Keduanya sama-sama relawan kemanusiaan. Mereka kerap berbagi dan selalu mengingatkan untuk berpikir positif.
”Jangan pernah curiga sama Tuhan. Seberat apa pun tantangan atau kesulitan yang menghadang, jangan pernah berputus asa,” kata Era mengulang ucapan Andrew.
Saat ini, Era mengasuh sebuah yayasan yang membantu anak-anak di Deli Serdang, Sumatera Utara. Era bersama beberapa temannya memberikan bantuan pendidikan untuk anak-anak petani dan pemulung.
Di Medan, Era tinggal bersama anjing peliharaannya. Orangtuanya sudah lama tiada, bahkan sebelum ia mengenal Andrew. Sementara kakak serta adiknya sudah berkeluarga dan tinggal terpisah di Medan dan Jakarta.
Meski masih merasakan duka di pengujung tahun, Era tetap optimistis menatap takdir baik di tahun 2024. Ia ingin terus bekerja untuk kemanusiaan. Selain menyukai bidang itu, Era merasa tetap hidup bersama Andrew dengan melakukan pekerjaan itu.
Baginya, rasa sedih dan duka yang masih ia rasakan hingga kini adalah bentuk cinta untuk orang yang ia kasihi. ”Dari pengalaman, saya belajar untuk tidak usah melupakan, tapi hidup bersama orang yang kita kasihi di dalam jiwa kita,” katanya.
Kegetiran hidup yang ia alami justru semakin menguatkan jiwanya untuk bangkit saat terpuruk. Baginya, kehidupan harus tetap berjalan dengan merawat rasa syukur dan harapan.
Menganggur
Kesulitan hidup juga dialami oleh Dedi Mijwar (36), warga Kecamatan Bantar Gebang, Kota Bekasi, Jawa Barat, sepanjang tahun 2023. Lulusan SMK Jurusan Teknik Mesin ini sudah berulang kali mencoba melamar pekerjaan.
Namun, tak ada satu pun perusahaan yang memberinya kesempatan bekerja. Usia yang tak lagi muda sering kali menjadi hambatan untuk bisa diterima di pabrik atau perusahaan swasta.
Saat ini, ia bekerja paruh waktu membantu kakaknya berjualan sandal setiap Sabtu dan Minggu. Dedi mendapat upah Rp 50.000 per hari.
Mending capek kerja, daripada capek nganggur.
Sementara setiap Senin-Jumat, ia di rumah saja karena belum dapat pekerjaan. ”Mending capek kerja, daripada capek nganggur,” ucapnya.

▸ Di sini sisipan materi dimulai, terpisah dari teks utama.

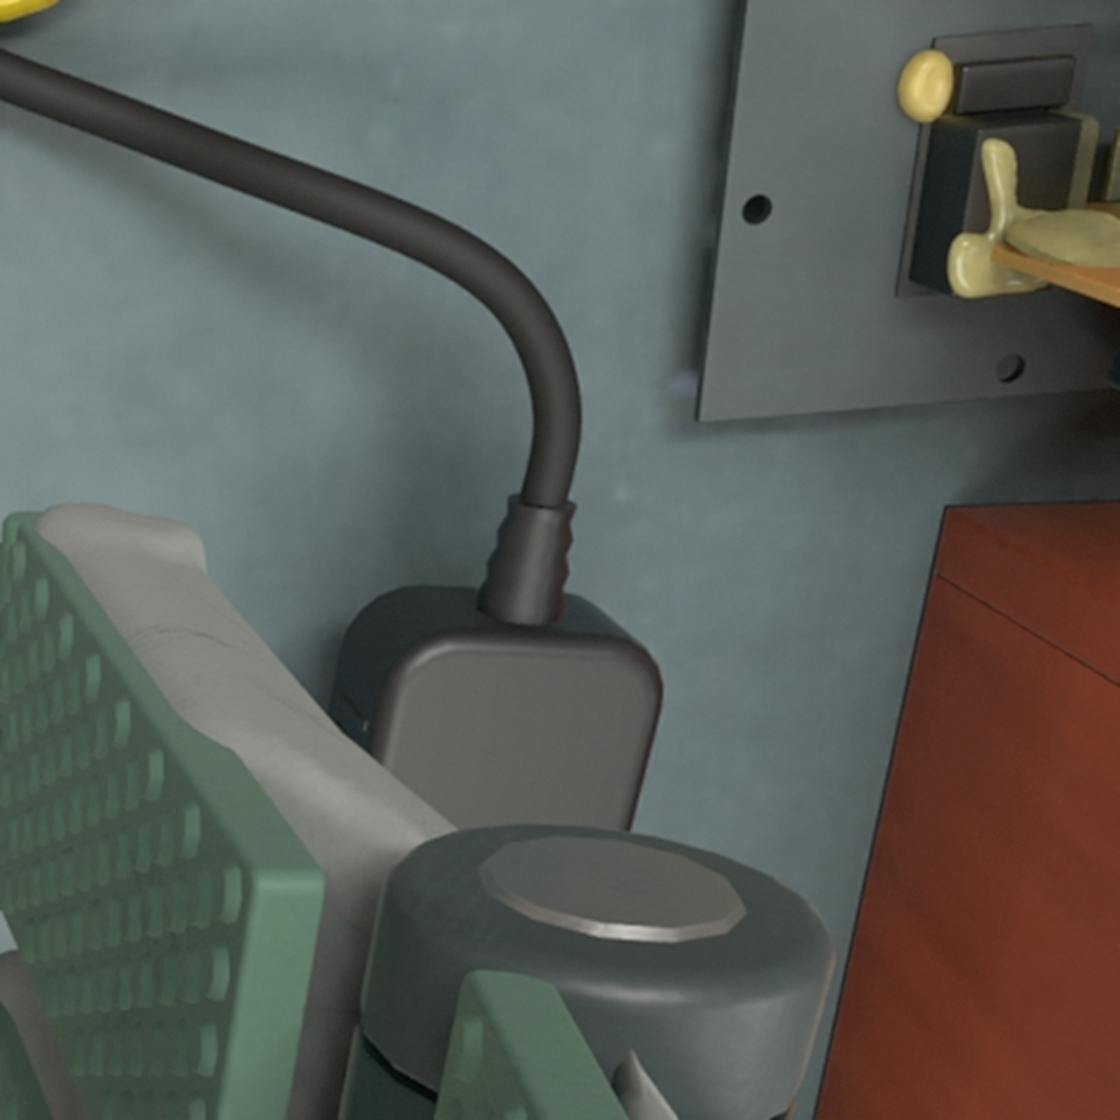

Apesnya, Dedi beberapa kali terkena penipuan berkedok lowongan pekerjaan. Dia pernah dimintai uang Rp 100.000 hingga Rp 1 juta oleh orang yang mengaku bisa menyalurkan pekerjaan di pabrik tertentu.
Namun, orang-orang itu justru menghilang dengan membawa serta lamaran pekerjaan yang telah dia buat. ”Hidup lagi susah malah ditipu. Mana uangnya juga hasil minjem sama orang lain,” ucapnya.

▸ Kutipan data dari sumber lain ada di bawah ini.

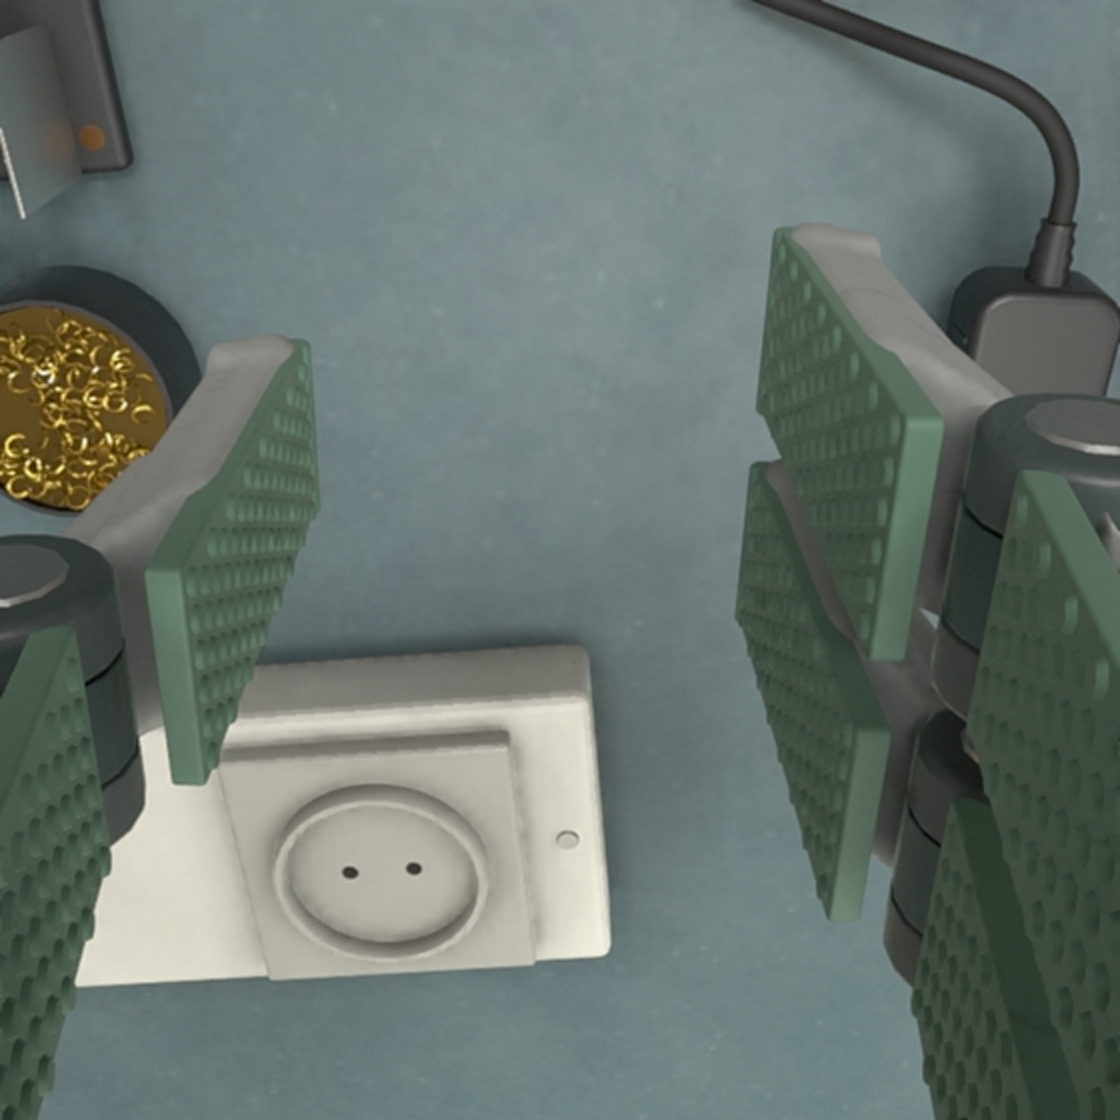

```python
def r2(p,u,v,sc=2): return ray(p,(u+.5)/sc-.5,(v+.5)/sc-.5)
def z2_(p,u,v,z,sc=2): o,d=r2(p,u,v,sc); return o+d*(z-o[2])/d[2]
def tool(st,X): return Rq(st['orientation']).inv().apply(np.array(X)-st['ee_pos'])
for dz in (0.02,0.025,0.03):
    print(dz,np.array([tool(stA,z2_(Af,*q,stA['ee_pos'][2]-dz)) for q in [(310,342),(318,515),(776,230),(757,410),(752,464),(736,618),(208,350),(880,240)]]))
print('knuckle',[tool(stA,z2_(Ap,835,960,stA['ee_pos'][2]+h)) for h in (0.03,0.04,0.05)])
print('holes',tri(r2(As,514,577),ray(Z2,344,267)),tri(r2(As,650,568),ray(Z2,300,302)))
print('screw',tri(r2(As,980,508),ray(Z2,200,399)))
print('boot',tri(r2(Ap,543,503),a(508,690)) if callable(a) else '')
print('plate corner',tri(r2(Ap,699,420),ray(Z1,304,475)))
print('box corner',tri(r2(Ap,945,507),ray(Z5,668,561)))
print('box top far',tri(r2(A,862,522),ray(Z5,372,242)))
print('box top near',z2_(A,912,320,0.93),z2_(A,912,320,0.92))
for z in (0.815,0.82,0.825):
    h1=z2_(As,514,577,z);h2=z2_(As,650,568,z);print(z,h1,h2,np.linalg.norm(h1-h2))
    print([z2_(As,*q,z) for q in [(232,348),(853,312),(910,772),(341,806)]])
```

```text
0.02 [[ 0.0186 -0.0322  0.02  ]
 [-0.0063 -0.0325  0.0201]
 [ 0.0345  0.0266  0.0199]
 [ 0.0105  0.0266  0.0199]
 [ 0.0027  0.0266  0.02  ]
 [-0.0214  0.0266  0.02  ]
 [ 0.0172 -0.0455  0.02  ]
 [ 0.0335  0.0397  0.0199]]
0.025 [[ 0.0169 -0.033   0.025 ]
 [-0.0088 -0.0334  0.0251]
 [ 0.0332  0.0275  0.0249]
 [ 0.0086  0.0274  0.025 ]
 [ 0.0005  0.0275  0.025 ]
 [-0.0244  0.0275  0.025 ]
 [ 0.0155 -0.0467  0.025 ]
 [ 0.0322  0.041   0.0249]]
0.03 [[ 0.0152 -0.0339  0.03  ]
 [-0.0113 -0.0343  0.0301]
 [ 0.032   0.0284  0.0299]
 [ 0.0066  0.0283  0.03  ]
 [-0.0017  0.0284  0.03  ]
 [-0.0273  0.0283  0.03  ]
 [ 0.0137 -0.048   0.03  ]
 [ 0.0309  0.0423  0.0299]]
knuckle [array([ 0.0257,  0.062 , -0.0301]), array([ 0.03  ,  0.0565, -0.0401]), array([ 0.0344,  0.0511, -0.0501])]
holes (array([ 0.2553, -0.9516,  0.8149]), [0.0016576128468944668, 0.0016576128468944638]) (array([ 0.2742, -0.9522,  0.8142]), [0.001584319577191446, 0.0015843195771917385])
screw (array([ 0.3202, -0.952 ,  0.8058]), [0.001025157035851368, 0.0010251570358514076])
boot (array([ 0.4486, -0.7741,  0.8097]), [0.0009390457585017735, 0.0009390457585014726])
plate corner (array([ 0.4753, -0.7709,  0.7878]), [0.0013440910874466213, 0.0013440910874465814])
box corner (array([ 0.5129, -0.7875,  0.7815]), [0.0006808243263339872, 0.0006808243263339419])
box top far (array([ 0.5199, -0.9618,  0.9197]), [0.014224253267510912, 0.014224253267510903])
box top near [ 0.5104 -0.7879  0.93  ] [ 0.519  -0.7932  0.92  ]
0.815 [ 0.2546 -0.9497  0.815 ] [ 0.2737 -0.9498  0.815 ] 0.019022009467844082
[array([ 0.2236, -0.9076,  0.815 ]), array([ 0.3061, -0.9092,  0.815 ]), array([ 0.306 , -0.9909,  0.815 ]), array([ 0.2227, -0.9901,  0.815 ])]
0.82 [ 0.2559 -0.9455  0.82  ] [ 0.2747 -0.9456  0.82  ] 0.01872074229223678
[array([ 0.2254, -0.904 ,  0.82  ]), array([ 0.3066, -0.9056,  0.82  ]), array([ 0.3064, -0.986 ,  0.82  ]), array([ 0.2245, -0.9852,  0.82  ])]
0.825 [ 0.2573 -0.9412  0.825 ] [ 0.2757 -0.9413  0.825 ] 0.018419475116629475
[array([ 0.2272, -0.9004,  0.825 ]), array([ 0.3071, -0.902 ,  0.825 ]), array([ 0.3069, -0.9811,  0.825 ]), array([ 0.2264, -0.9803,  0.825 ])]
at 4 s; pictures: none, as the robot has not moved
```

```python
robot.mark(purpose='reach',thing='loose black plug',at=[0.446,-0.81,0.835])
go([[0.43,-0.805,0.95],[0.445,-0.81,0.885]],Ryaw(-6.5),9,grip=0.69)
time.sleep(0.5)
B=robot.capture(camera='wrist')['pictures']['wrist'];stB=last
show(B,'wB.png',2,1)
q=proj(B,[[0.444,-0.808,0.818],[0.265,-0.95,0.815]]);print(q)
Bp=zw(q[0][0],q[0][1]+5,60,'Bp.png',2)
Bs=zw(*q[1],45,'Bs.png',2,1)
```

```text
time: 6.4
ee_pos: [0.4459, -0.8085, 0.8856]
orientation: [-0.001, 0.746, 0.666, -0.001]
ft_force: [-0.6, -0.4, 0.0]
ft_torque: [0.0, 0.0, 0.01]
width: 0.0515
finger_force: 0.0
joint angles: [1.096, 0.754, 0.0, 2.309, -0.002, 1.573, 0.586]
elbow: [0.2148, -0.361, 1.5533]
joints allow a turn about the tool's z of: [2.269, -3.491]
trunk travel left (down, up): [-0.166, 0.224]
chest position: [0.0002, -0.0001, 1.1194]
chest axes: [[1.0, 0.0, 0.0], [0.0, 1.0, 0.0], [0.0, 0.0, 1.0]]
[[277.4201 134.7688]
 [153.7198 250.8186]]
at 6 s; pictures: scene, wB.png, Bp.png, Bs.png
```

Saat lulus SMK tahun 2007, Dedi sebenarnya pernah punya pengalaman bekerja di perusahaan suku cadang kendaraan bermotor. Namun, ia terkena pemutusan hubungan kerja ketika baru 1,5 tahun bekerja. Ia tak mendapat pesangon karena haya pekerja kontrak.

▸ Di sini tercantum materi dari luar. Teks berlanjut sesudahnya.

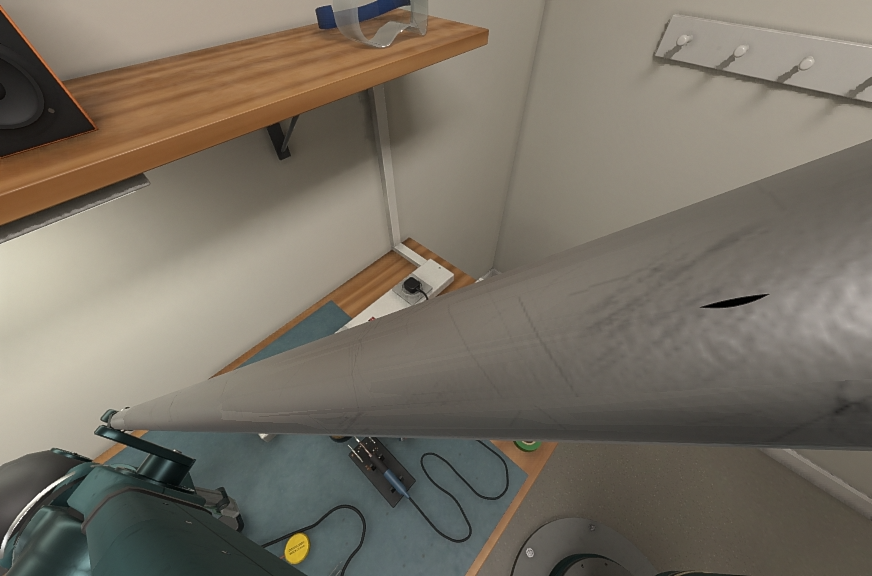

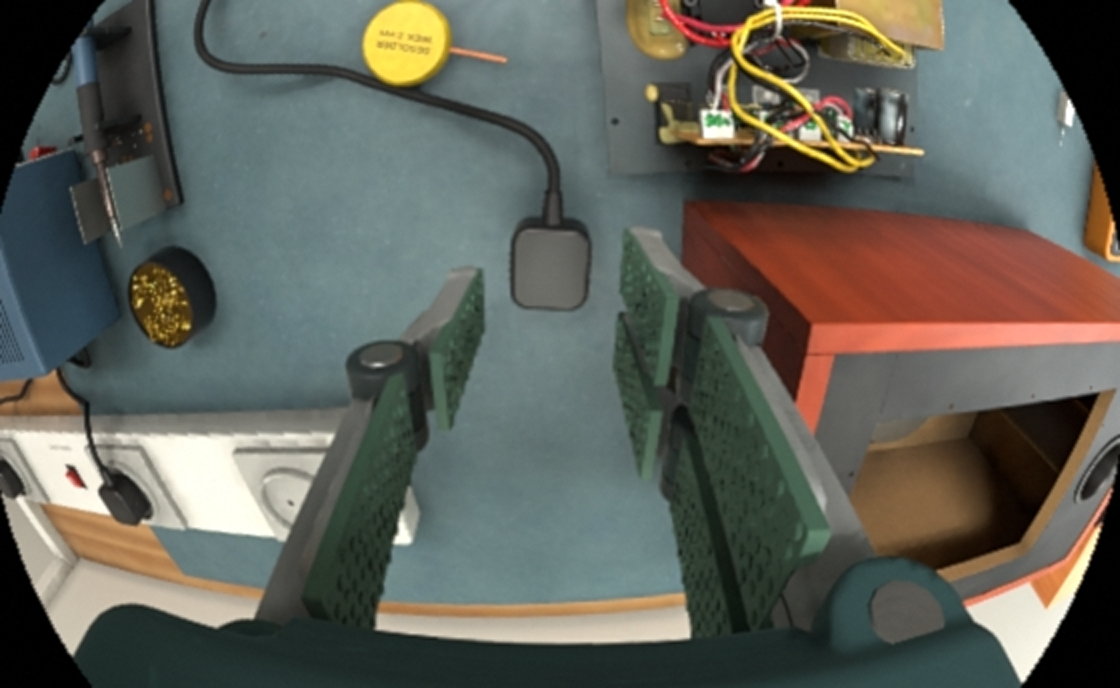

Ia juga pernah bekerja sebagai buruh di pabrik kerupuk, pabrik plastik, juga toko sembako di pasar. Namun, semuanya tak bertahan lama karena tempat usahanya gulung tikar. Selama pandemi, ia mengandalkan hidup dari bantuan pemerintah lewat program Kartu Pra Kerja.
Dedi mengaku punya keinginan untuk bekeluarga. Namun, ia menyadari kondisi keuangannya saat ini belum mampu untuk menanggung beban hidup yang lebih berat. Karena alasan itu juga, ia harus merelakan kekasih hatinya mencari orang lain yang lebih mapan.
Ia berharap hidupnya bisa lebih baik tahun depan. Ia tak pernah menyerah mencari pekerjaan sembari berusaha membuka usaha. Dukungan dari ibu juga tetap menguatkannya sampai hari ini.
”Ibu selalu bilang, ayo semangat harus cari kerja supaya bisa menabung dan hidup lebih baik,” ucap Dedi.